この記事では、どのような価格算定方法があるか、どのような場合に使用するかをご説明いたします。不動産の価格や評価額を知りたい方は、ご参考にしてください。
固定資産税評価額とは
固定資産税評価額とは、その土地がある市町村の不動産鑑定士が評価をして、固定資産税を算出する際の基準となります。固定資産税評価額は3年に1回見直されます。土地と家屋の両方が評価され、「固定資産税課税台帳」に記載されます。
また、固定資産税以外にも都市計画税、登録免許税や不動産取得税を算出する際に適用されます。固定資産税評価額は、一般的に公示地価の約7割とされています。
公示地価とは
公示地価とは、地価公示法に基づいて国土交通省が定める地価となります。公示地価は毎年1度公表され、2名以上の不動産鑑定士が現地調査をおこなって算定をします。公示地価については、国土交通省の「標準地・基準地検索システム」で検索することが可能です。
主な使用用途としては、土地売買の指標として使用されたり、公共事業の土地取得金額の参考にされたりします。
路線価とは
路線価とは、相続税や贈与税の算出に利用されます。国税庁において全国40万地点の道路を基準値として選び、ここまでご説明した公示価格や不動産鑑定士の評価額を参考にして算定されます。道路に価格が記載されており、面している土地の面積をかけることで相続税評価額が産出されます。
土地の相場を調べる際によく使うのが、路線価をもとにした相続税評価額となります。路線価については国税庁のホームページで確認できます。路線価については、公示価格の約8割とされています。
実勢価格とは
実勢価格とは、実際に不動産売買が成立した価格です。実勢価格は国土交通省が公表している土地総合情報システムで確認することができます。不動産売却を検討する際は、実勢価格が一番参考になるでしょう。注意点としては、現在売り出されている不動産の金額は売主の希望価格なので、必ずしも実勢価格とは一致しません。

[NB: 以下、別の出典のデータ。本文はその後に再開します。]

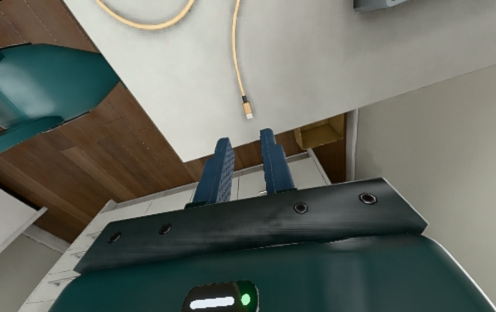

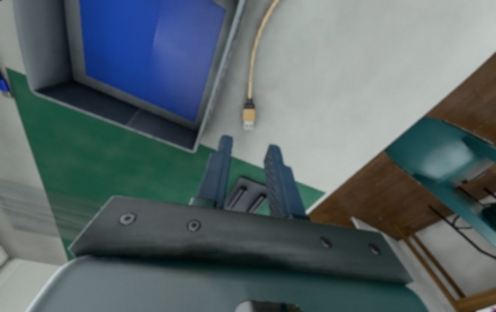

また、不動産会社はレインズ(REINS :Real Estate Information Network System)というシステムを利用して実勢価格を調べることができます。実勢価格は市場の需要と供給で日々変化しますので、レインズの情報で成立価格を調べることで価格の根拠を決定します。一般的に、実勢価格は公示地価の約1.1倍とされています。
鑑定評価額とは
鑑定評価額とは、不動産鑑定士に実際に土地と建物を評価してもらって算定する評価額です。不動産鑑定士に依頼をすることで、鑑定評価額を知ることができます。
鑑定評価額については、公示価格、実勢価格、路線価などをもとに、現地の状況も詳しく調査をして算出します。土地の形状や不動産的な価値、希少性などをすべて勘案して評価額を決定します。

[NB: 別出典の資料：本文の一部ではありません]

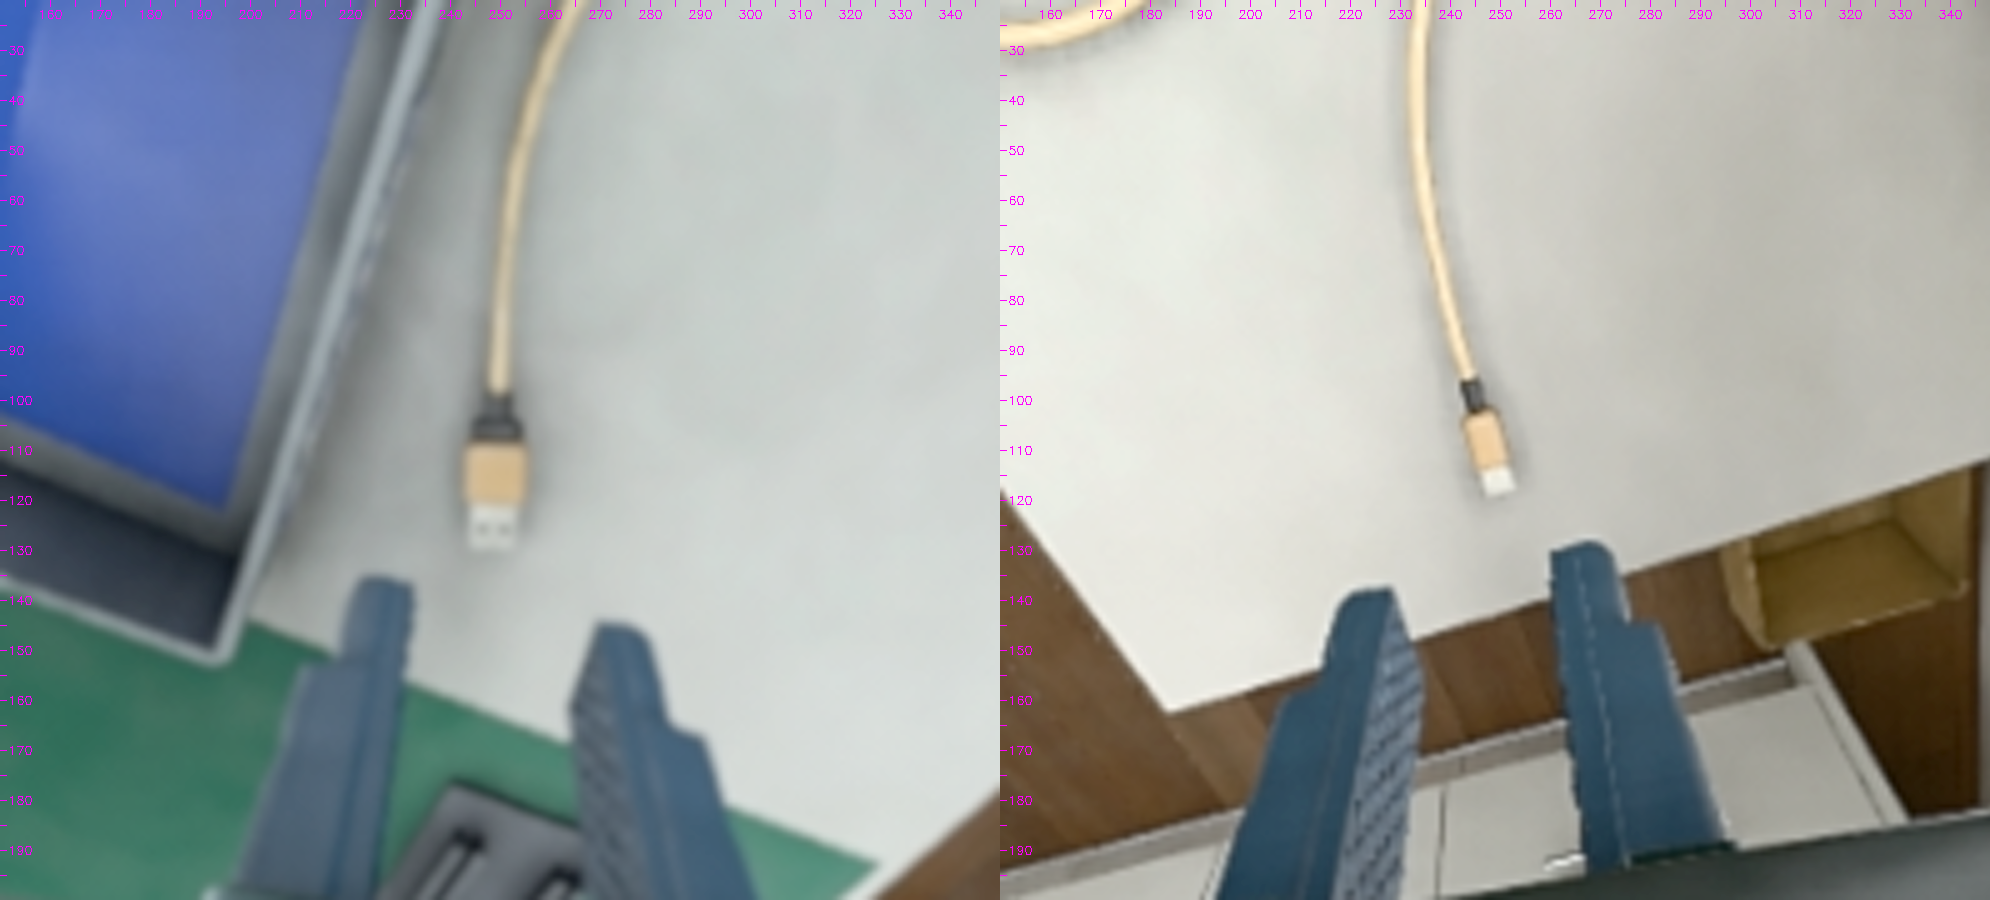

不動産鑑定士というプロの目で不動産が評価されますので、客観的な目線で適正な評価額が算定されます。実際にお持ちの不動産がどれくらいの評価があるのか知りたい方は、不動産鑑定士に評価を依頼するのも良いかもしれません。
まとめ
不動産の評価方法は、ご紹介したようにさまざまな方法があります。生前に不動産を売却する場合は、実勢価格をある程度把握して売却活動をおこなうことが必要となります。死後に不動産を相続する場合は、路線価をもとに相続税評価額が産出され、相続税額が決定します。
評価をする機関が分かれておりややこしさはありますが、ご所有の不動産の評価が知りたい場合は、ぜひご参考にしてください。